5 Years Later: Rebuilding? Not.
When I started this blog, I created a category called “Rebuilding” for my comments about downtown and the World Trade Center site. But on the fifth anniversary of 9/11, precious little has been rebuilt. The sum total of the accomplishments at Ground Zero are the replacement for 7 World Trade Center (a gorgeous building, but largely unoccupied); the reconstructed #1 subway tunnel (important, but largely invisible); and the WTC PATH station (which is temporary).
In a fascinating long article called “The Hole in the City,” published today in the Times, Deborah Sontag reviews all of the missteps that have gotten us to where we are today, with Ground Zero still what it was on September 12, 2001: a 16-acre hole in the ground. Several key errors have created this five-year stalemate. Most of them are directly attributable to Governor George Pataiki’s incompetence. He either made the decisions himself, or selected the key people who did:
- Larry Silverstein. His lease with the Port Authority compelled the agency to replace the office space that was lost on 9/11. Early on, the government could have forced him out. That would have meant the loss of lease payments that total more than $100m per year. But rather than frankly admitting the trade-off, leaders kept dancing around it, hoping the issue would quietly go away. It hasn’t.
- The Families. Early on, Pataki decided to kow-tow to the families who lost loved ones in the 9/11 attacks. Their near-veto power over the site has been a constant impediment to development. Incredibly, Pataki’s impetuous announcement that the footprints would be considered sacred (one of the 9/11 families’ highest priorities) was not cleared in advance with site planners.
- Daniel Libeskind. Pataki hand-picked Liebeskind’s ugly site plan, overruling rebuilding officials’ preference for a rival plan. Today, most of Liebeskind’s plan has been compromised out of existence. But his continuous presence has been a constant irritant. Liebeskind had no experience with a project on this scale, and many of his ideas were wildly impractical. Years ago, Liebeskind should have been thanked for his contributions, and sent packing.

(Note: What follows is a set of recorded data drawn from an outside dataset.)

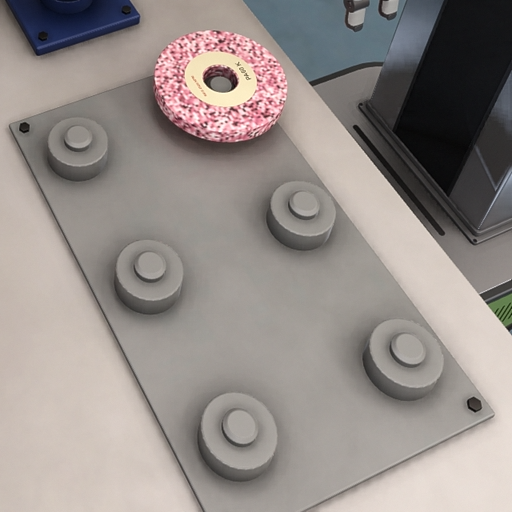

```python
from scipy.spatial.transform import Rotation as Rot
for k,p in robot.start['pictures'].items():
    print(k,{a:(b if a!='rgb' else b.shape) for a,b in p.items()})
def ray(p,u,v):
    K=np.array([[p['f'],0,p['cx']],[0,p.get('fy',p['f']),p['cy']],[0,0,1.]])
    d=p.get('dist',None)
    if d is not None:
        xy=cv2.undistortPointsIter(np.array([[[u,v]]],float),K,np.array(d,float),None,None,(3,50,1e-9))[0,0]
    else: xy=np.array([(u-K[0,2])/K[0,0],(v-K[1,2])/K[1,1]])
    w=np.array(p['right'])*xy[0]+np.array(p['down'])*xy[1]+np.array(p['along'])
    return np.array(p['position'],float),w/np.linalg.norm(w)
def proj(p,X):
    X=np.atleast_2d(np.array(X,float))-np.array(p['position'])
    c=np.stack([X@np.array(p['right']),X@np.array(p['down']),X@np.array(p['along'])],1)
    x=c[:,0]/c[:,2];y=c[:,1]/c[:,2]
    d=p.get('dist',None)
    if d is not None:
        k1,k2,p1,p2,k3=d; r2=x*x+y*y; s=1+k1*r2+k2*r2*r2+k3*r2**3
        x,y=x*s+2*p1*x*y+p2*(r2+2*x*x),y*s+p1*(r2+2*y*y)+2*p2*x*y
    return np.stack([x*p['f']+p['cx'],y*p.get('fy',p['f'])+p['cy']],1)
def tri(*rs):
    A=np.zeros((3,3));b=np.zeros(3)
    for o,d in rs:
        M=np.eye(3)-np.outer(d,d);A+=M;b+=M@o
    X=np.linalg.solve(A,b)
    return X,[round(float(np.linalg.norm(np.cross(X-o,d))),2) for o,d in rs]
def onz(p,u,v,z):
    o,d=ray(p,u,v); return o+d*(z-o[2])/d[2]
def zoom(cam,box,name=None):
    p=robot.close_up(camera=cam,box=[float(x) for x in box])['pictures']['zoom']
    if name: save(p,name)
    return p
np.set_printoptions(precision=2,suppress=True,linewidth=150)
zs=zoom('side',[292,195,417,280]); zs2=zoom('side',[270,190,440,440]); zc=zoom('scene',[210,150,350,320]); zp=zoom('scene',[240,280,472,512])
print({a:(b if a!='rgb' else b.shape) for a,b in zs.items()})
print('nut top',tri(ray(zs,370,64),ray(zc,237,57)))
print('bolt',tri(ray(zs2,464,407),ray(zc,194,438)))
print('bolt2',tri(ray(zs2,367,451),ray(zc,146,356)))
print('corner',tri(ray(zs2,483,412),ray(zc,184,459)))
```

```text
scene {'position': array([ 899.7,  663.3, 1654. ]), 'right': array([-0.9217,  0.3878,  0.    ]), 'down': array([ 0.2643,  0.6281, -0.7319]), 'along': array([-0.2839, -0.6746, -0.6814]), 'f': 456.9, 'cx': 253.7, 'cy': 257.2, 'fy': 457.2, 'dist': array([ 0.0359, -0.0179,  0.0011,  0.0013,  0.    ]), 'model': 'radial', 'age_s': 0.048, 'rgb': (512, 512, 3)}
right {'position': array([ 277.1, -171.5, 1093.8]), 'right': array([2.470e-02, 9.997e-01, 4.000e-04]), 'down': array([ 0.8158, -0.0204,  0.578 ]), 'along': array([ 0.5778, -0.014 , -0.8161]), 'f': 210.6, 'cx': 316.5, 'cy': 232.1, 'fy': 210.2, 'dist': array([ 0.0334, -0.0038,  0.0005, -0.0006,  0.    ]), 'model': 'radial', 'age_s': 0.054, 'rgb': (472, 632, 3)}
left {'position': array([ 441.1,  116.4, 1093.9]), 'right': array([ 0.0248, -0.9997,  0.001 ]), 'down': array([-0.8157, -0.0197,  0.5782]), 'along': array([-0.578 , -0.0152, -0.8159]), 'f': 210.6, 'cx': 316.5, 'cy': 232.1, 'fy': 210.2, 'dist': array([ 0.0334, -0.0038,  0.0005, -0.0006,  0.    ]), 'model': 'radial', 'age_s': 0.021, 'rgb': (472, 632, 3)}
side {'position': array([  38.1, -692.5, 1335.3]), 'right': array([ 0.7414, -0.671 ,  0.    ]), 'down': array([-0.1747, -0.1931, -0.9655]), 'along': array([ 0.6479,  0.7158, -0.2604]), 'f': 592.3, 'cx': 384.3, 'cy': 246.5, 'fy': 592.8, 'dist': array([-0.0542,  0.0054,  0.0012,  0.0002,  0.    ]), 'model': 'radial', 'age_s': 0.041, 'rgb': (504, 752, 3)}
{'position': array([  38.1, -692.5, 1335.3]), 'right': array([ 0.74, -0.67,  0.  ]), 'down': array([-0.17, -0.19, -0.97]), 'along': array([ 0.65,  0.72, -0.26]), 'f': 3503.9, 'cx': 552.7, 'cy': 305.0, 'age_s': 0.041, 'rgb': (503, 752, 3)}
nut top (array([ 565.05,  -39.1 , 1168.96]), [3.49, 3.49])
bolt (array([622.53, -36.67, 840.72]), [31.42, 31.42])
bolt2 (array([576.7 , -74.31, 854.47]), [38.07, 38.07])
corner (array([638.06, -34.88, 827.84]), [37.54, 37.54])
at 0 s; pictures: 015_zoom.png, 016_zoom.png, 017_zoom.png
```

- The Freedom Tower. This massive skyscraper, a symbolic 1,776 feet tall, was supposed to be the site’s iconic landmark. But Liebeskind put it in the wrong place, at the corner of the site that’s farthest from mass transportation, and Pataki refused to move it. The governor presided over the laying of the cornerstone on July 4, 2004. Since then, the stone has been “unlaid,” and put into storage. A costly redesign was mandated after the police department insisted the building had to conform to the security requirements of an overseas U. S. embassy. (These are the same cowards who have refused to re-open Park Row in Lower Manhattan.) It is still not clear whether the Freedom Tower will get built, as Pataki has not delivered on his promise to secure government tenants for it.
- Culture. I thought it was a great idea to mix culture and commerce at Ground Zero. But of the four cultural tenants the rebuilding agency selected, not one was a marquis name. Pataki ejected two of the four, out of fear that they would showcase unpatriotic content. The remaining two don’t seem to have a prayer of raising the $50m required to build a Frank Gehry-designed theater on the site’s northern edge.

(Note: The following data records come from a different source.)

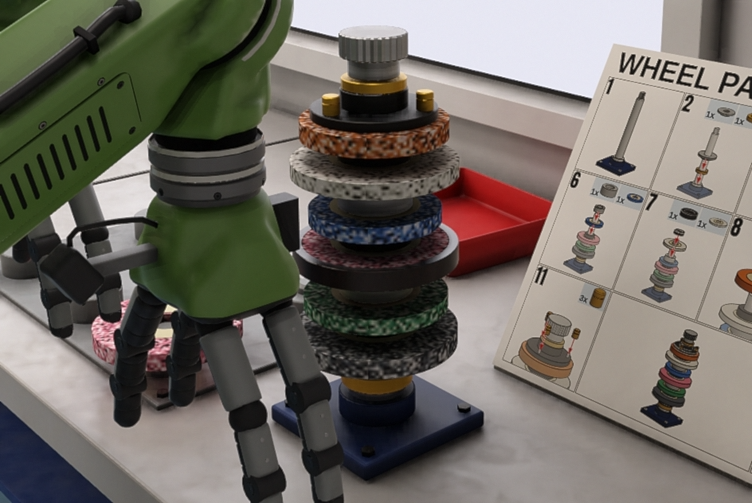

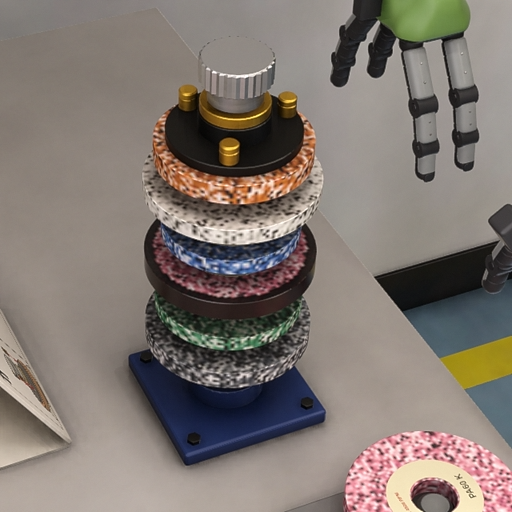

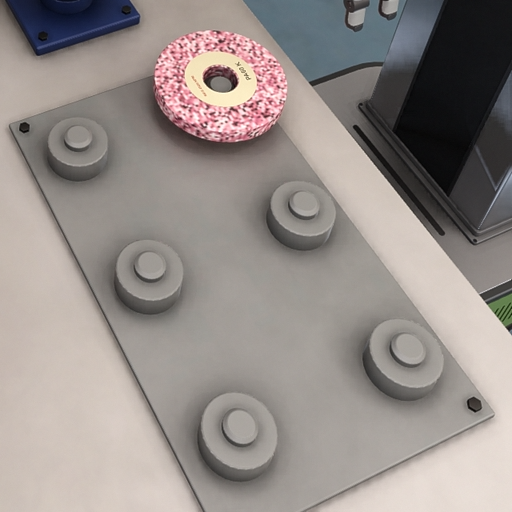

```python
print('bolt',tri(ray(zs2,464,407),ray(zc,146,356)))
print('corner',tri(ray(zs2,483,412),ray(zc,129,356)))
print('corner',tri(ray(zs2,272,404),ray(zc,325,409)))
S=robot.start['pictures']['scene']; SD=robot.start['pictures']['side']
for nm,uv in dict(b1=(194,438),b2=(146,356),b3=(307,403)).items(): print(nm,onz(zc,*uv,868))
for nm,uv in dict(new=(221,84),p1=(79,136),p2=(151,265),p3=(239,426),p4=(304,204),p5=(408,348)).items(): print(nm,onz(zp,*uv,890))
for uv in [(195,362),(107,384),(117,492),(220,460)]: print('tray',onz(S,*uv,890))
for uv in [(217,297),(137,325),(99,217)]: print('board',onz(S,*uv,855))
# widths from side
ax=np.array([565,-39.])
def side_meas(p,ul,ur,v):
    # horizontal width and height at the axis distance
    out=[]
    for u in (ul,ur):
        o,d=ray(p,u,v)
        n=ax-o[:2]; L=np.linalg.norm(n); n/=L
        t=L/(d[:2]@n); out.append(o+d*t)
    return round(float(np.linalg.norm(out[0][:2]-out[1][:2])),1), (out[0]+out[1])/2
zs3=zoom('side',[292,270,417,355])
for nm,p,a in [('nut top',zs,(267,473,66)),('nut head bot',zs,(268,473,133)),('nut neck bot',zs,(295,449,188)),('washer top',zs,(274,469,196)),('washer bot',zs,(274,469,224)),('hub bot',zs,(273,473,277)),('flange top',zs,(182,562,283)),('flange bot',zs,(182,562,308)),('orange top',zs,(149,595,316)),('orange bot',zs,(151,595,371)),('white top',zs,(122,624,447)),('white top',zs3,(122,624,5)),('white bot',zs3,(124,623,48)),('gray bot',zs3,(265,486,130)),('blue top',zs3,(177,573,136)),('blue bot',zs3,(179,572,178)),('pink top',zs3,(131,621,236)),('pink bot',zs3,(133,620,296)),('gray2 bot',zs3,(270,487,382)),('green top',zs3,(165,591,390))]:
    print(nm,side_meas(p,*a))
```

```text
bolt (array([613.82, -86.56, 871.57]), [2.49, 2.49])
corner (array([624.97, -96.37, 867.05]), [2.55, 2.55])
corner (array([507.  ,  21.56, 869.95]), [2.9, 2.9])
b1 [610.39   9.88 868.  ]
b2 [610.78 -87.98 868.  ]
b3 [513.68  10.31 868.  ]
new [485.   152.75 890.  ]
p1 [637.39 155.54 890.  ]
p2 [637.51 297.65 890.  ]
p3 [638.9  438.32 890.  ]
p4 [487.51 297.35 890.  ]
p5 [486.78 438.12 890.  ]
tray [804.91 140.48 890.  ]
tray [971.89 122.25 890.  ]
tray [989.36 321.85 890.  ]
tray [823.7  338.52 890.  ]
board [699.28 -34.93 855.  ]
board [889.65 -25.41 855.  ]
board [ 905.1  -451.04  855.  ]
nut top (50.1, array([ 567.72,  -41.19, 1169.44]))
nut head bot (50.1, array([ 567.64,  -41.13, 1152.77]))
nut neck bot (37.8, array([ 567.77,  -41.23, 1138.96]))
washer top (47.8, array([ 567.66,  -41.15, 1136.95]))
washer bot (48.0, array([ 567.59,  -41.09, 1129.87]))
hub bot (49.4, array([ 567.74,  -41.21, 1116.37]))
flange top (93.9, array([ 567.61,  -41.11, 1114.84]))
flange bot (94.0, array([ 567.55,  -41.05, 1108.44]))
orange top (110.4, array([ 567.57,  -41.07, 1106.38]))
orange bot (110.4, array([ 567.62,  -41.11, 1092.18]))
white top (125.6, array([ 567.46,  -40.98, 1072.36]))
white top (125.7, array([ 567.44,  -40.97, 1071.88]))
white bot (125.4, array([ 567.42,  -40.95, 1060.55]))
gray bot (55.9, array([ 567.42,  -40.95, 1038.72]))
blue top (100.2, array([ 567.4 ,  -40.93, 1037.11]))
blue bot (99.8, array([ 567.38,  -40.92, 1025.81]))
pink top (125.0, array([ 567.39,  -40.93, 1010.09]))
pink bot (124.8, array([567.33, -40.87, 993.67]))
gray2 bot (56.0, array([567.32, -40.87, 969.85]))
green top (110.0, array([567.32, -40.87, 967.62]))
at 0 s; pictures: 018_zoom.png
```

- Transportation. On the transit front, there has actually been some good news. Construction is well underway for the Fulton Street Transit Center and the new South Ferry Terminal. But to accommodate the former project, almost 150 small businesses lost their leases. A temporary PATH terminal, which cost some $300 million, opened just two years after 9/11. Its permanent replacement, at a price over $2 billion, is now under construction. Developers called it a “downtown Grand Central.” But maybe it’s just wretched excess. Grand Central has 45 sets of train tracks, while the PATH station has just five. The new station will have space for an express train service to JFK airport—another Pataki priority—but there’s no assurance it will ever get built.
All over downtown, there are large banners proclaiming all the great things that will get built by 2009 or 2010. Anyone who has followed the lack of progress downtown knows the instinctive response: Don’t hold your breath.